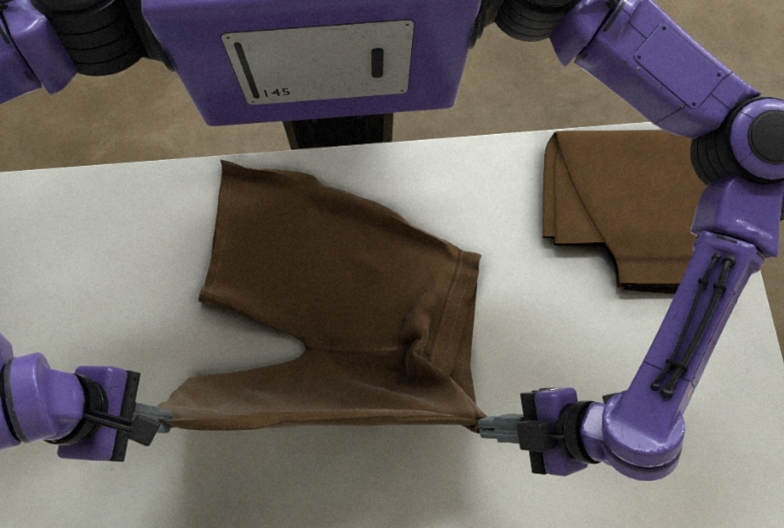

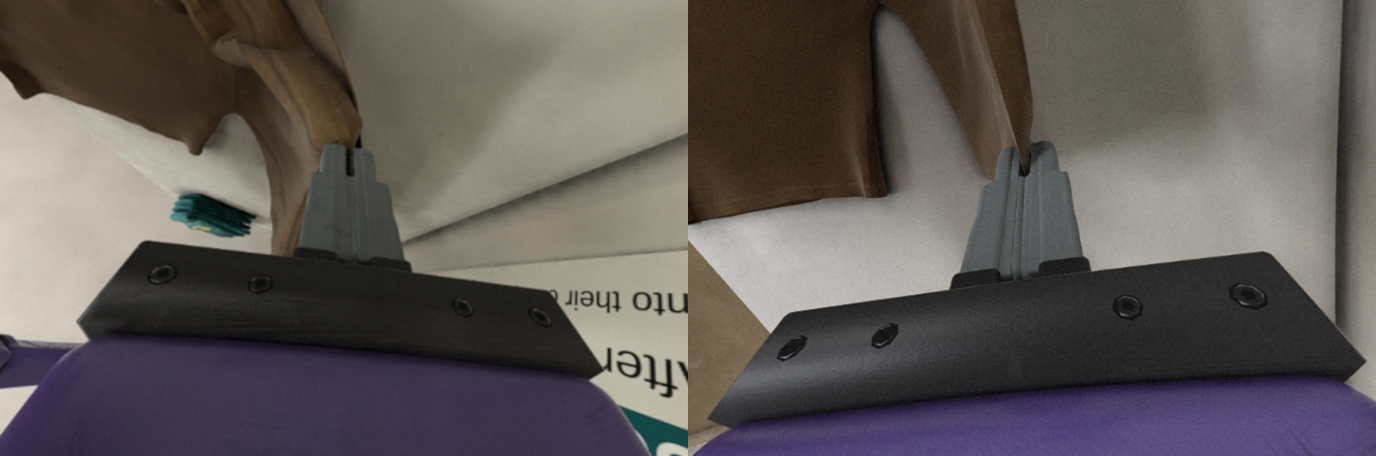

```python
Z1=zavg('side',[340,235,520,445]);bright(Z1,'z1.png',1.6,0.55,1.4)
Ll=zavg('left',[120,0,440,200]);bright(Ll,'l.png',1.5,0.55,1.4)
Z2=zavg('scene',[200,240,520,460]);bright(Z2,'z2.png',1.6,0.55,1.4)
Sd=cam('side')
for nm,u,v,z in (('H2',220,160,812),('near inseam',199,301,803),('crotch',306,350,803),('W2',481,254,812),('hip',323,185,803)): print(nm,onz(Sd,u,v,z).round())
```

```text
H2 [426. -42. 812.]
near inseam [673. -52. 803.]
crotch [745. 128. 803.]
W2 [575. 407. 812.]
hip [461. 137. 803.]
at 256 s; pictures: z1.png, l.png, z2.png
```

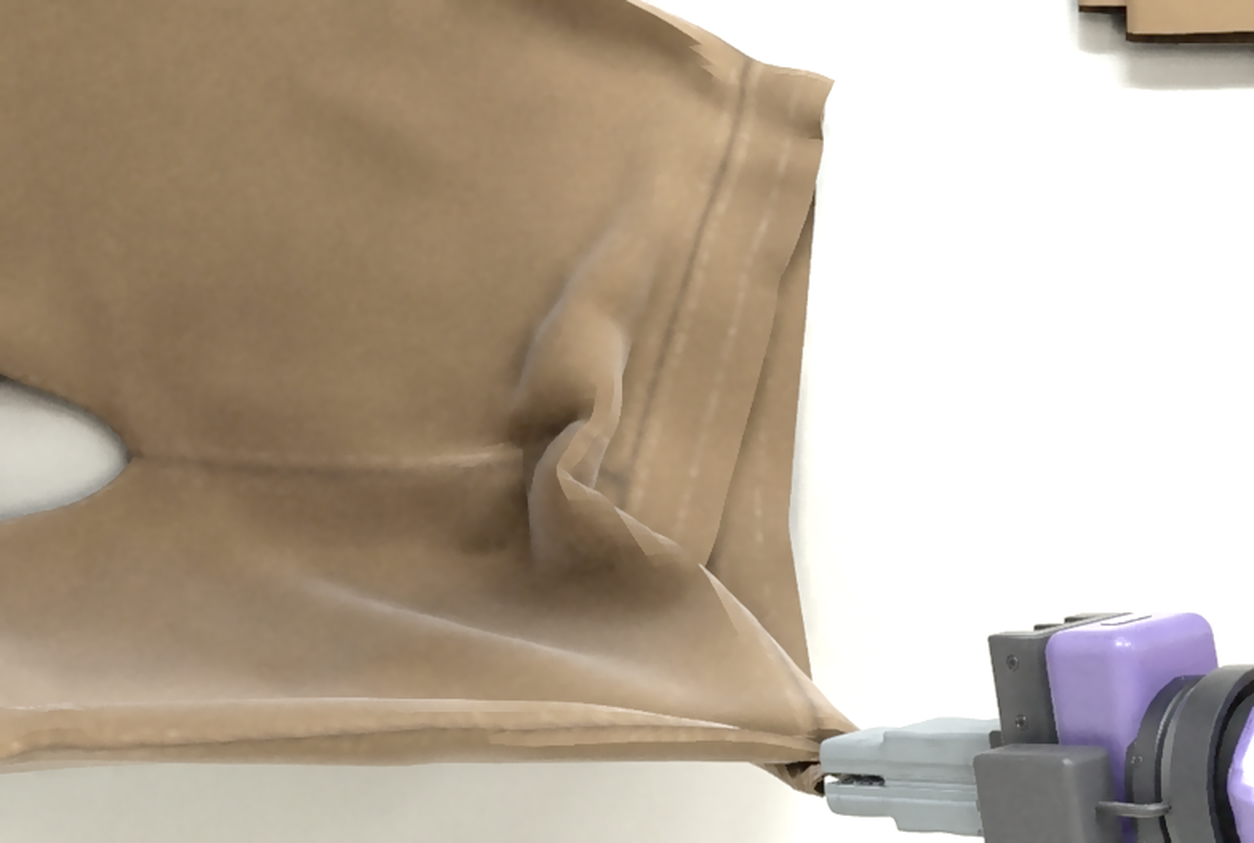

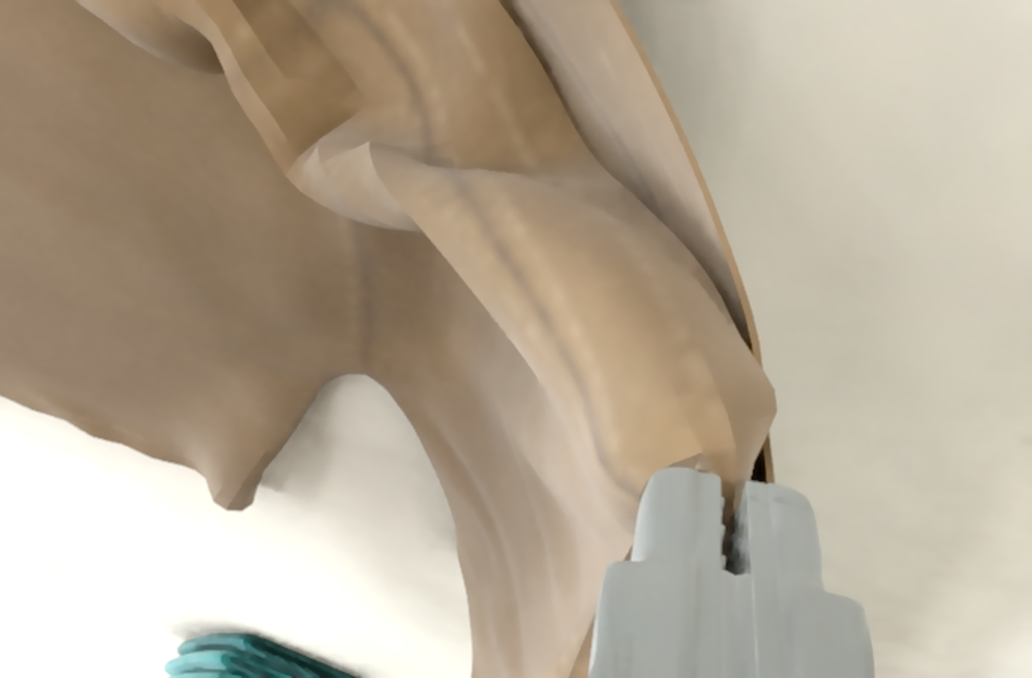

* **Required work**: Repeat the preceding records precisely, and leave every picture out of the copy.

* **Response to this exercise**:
```python
Z1=zavg('side',[340,235,520,445]);bright(Z1,'z1.png',1.6,0.55,1.4)
Ll=zavg('left',[120,0,440,200]);bright(Ll,'l.png',1.5,0.55,1.4)
Z2=zavg('scene',[200,240,520,460]);bright(Z2,'z2.png',1.6,0.55,1.4)
Sd=cam('side')
for nm,u,v,z in (('H2',220,160,812),('near inseam',199,301,803),('crotch',306,350,803),('W2',481,254,812),('hip',323,185,803)): print(nm,onz(Sd,u,v,z).round())
```

```text
H2 [426. -42. 812.]
near inseam [673. -52. 803.]
crotch [745. 128. 803.]
W2 [575. 407. 812.]
hip [461. 137. 803.]
at 256 s; pictures: z1.png, l.png, z2.png
```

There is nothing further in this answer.